With the continuous development of computer technology, how to deal with and analyze the potentially insightful information in big data has become an extremely urgent problem that must be overcome. The emergence of computational intelligence and artificial intelligence technology has become an effective way to solve the above problems in various scientific fields. Many outstanding works have further promoted the application of computational intelligence. In the field of image analysis, machine learning (ML) and deep neural networks are used for feature extraction and image segmentation [1,2].

In the field of multimedia communication, with the development of multimedia and communication technology, new services and applications emerge in an endless stream. There are more and more ways for people to obtain information through various terminals, and the audio–visual forms are becoming increasingly abundant; traditional audio, video and emerging virtual reality, augmented reality and other forms are becoming more and more convenient. Ubiquitous multimedia and converged media services are changing people’s lives, which also leads to great changes in business content and data volume. Whether a product can provide users with satisfactory services has become a decisive factor for success in the rapidly changing market environment, which is crucial for communication service providers and business service providers. Under the new market demand, the communication changes from data communication to multimedia communication. User satisfaction is also affected by a variety of factors, and the mechanism of action is much more complex [3,4]. At this time, ML is often used for resource allocation, quality management and quality prediction [5].

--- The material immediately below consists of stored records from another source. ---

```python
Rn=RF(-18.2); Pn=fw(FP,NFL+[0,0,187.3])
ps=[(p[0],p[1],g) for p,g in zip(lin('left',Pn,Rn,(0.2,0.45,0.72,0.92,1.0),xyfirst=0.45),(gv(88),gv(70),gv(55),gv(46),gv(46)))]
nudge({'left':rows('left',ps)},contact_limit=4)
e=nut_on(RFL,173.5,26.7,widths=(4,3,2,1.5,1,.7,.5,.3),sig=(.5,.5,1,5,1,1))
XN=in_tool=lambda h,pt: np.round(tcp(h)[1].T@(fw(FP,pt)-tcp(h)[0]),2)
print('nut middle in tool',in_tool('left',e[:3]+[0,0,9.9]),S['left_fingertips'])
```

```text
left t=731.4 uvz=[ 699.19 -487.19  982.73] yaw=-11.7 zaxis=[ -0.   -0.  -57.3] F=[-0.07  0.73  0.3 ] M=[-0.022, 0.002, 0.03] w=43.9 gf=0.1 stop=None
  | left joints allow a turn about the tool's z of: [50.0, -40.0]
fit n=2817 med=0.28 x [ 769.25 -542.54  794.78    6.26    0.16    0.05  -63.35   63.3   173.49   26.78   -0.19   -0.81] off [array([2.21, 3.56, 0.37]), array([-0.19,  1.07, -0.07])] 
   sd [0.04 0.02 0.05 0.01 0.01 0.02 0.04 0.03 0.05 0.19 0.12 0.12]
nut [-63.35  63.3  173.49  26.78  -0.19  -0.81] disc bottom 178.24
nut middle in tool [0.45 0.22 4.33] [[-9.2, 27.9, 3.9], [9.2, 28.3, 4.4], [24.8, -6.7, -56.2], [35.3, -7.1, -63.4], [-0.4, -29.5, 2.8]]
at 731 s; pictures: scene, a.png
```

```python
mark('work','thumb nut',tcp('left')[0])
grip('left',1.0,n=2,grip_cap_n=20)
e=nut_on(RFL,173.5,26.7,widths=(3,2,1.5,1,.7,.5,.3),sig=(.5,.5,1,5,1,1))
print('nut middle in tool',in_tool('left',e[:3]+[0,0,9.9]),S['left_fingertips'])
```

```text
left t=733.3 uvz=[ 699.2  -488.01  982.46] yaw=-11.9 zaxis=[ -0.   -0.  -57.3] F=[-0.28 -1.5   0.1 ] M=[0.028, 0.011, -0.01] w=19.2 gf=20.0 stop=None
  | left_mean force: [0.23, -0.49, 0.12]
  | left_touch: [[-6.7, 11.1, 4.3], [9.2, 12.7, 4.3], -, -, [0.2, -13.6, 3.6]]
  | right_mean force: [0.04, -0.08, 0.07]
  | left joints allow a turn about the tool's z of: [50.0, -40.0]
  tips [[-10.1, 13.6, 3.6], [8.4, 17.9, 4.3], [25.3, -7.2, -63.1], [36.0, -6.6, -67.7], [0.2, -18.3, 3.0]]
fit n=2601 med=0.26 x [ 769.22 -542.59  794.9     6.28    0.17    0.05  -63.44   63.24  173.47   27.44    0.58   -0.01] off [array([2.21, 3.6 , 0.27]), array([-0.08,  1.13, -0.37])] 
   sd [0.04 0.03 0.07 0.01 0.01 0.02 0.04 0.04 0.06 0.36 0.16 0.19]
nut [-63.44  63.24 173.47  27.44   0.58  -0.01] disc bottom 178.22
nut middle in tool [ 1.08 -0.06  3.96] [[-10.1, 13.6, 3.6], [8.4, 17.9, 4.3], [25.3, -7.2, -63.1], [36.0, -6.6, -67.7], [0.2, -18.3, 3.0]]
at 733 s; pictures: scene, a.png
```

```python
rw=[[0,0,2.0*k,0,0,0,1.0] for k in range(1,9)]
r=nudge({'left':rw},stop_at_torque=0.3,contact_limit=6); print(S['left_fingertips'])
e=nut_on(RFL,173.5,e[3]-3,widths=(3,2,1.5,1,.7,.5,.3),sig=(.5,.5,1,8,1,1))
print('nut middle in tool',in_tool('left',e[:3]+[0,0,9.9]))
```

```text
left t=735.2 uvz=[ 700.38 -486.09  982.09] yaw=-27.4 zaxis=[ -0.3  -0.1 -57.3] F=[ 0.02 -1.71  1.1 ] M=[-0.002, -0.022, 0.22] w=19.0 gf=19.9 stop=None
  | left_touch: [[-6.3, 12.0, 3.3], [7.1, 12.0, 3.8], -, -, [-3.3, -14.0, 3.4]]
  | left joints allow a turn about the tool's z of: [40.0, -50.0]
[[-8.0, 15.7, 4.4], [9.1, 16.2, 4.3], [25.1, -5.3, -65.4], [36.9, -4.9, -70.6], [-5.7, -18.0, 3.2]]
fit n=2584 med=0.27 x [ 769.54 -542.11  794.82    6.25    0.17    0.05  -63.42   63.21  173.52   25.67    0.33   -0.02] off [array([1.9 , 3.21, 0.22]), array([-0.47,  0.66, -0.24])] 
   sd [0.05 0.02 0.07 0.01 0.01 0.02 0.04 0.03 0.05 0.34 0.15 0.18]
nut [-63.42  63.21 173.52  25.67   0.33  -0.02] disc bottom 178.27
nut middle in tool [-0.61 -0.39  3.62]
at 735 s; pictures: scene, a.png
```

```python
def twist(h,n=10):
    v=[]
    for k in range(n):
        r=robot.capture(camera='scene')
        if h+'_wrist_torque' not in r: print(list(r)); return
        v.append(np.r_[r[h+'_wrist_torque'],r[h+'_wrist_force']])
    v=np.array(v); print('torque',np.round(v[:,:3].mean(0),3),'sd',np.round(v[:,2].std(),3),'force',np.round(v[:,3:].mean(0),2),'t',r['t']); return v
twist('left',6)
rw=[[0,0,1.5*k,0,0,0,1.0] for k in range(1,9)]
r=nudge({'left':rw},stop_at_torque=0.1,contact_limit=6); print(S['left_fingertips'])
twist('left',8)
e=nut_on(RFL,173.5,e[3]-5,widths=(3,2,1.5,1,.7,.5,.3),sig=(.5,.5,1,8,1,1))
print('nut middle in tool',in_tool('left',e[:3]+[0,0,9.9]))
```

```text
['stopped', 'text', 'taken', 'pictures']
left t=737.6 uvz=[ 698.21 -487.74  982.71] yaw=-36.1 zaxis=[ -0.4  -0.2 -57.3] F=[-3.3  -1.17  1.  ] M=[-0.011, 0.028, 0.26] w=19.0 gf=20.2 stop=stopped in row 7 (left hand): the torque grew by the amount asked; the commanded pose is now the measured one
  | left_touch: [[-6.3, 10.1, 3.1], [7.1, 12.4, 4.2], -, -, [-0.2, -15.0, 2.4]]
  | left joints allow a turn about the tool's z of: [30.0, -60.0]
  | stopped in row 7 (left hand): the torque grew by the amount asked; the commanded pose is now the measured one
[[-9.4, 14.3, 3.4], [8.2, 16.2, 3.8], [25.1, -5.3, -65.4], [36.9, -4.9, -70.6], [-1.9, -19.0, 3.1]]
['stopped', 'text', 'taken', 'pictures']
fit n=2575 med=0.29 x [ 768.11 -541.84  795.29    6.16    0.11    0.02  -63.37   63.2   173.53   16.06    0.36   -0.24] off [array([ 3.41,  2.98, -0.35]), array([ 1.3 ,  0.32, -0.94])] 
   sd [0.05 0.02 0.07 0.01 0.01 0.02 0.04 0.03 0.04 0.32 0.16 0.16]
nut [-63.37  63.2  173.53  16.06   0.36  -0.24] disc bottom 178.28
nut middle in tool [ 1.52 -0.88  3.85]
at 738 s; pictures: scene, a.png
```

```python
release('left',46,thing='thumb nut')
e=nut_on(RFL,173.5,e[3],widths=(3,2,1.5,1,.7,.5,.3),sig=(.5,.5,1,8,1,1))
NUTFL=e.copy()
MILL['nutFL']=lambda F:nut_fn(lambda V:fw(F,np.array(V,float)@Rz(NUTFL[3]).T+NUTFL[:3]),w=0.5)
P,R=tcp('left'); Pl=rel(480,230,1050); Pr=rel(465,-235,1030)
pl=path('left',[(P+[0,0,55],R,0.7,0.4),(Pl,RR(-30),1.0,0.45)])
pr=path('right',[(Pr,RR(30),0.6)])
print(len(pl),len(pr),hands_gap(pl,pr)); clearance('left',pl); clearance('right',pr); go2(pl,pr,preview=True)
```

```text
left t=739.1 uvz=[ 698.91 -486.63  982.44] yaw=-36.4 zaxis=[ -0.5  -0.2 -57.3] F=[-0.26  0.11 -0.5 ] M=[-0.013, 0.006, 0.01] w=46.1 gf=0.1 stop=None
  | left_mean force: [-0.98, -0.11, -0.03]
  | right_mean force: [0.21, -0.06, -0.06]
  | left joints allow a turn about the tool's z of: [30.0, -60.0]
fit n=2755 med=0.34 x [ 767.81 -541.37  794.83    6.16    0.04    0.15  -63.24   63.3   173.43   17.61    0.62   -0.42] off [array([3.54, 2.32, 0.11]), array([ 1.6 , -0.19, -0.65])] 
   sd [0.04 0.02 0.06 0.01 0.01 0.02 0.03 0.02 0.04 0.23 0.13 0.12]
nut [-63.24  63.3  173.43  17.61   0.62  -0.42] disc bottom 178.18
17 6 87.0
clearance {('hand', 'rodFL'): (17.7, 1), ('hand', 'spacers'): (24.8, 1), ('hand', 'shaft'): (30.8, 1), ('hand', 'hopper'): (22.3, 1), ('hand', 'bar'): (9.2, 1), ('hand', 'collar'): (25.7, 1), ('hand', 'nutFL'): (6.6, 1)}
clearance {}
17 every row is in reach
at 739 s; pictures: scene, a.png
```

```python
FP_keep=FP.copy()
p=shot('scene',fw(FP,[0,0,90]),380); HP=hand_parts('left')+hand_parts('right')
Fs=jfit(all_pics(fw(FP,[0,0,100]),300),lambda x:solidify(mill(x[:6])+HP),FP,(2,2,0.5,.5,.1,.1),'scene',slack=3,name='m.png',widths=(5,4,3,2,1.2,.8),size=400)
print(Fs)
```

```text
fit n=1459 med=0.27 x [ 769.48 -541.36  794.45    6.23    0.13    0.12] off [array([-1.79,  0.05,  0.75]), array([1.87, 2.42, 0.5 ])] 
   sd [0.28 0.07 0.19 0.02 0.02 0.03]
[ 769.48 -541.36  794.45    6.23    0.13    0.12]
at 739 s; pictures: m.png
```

Traditionally, the most recognized method is a technology parameter-centric quality metric named quality of service (QoS) [6], which mainly considers objective technical parameters such as jitter, packet loss, delay, etc. It has been widely used in technology and industry. Additional research has found that the key performance QoS of traditional networks measures the objective quality [6]. The QoS does not consider the actual experience of users. Therefore, a good QoS may not satisfy users, which leads to the bottleneck of improving user satisfaction [7].

International standardization organizations ITU-T [8] defined QoE as “the overall acceptability of an application or service, as perceived subjectively by the end-user” [9]. According to such a definition, the factors influencing QoE are more diverse, including not only audio quality, video quality and network quality, but also service content, multimedia devices and users’ personal feelings [3]. For service providers and network operators, the shift from the traditional quality evaluation method focusing on QoS service performance to the QoE evaluation aiming at users’ perception and demand seems to better reflect the original intention of providing users with better-quality services. Therefore, QoE research has become an interdisciplinary field involving a lot of knowledge, such as social psychology, cognitive science, intelligent computing and engineering science [10].

At present, the evaluation methods of QoE are mainly divided into two categories: objective parameter-based evaluation and intelligent cognitive-based subjective evaluation [4,7,11], as shown in Figure 1. The objective parameter-based evaluation method first measures or calculates the objective parameters, or establishes a mathematical estimation model from objective parameters to subjective experience, which is based on the statistical knowledge derived from a large number of data, then the estimation model is further used to transform the objective parameters into the estimated value of experience quality [11]. Both the advantages and disadvantages of this kind of method are very prominent. One advantage is that if a suitable mathematical model has been embedded in the QoE evaluation system, the evaluation of QoE will be efficient. Therefore, it is still the best choice for the actual multimedia business scenario [12]. The disadvantage is that it is impossible to truly experience the multi-level satisfaction of users without their participation. Intelligent cognitive-based subjective evaluation refers to evaluation that requires users’ participation. Either the specific indicators or the information of experience quality needs to be obtained directly from users. It can be reported by users straight away or be measured by users’ relevant physiological variables. These physiological data need to further adopt feature extraction and learning to calculate and analyze the real feelings of the user [7,10,13]. Based on the correlation between perceptual processes and neurophysiology, using advanced calculation and analysis of user neurophysiological indicators to quantify users’ subjective experience is an important way to overcome the bias caused by users’ upper cognitive behavior in the process of subjective feedback [14]. In addition, due to the amount of data and analytical requirements, computational intelligence techniques also provide more feasible methods for subjective QoE prediction and quality analysis [15,16].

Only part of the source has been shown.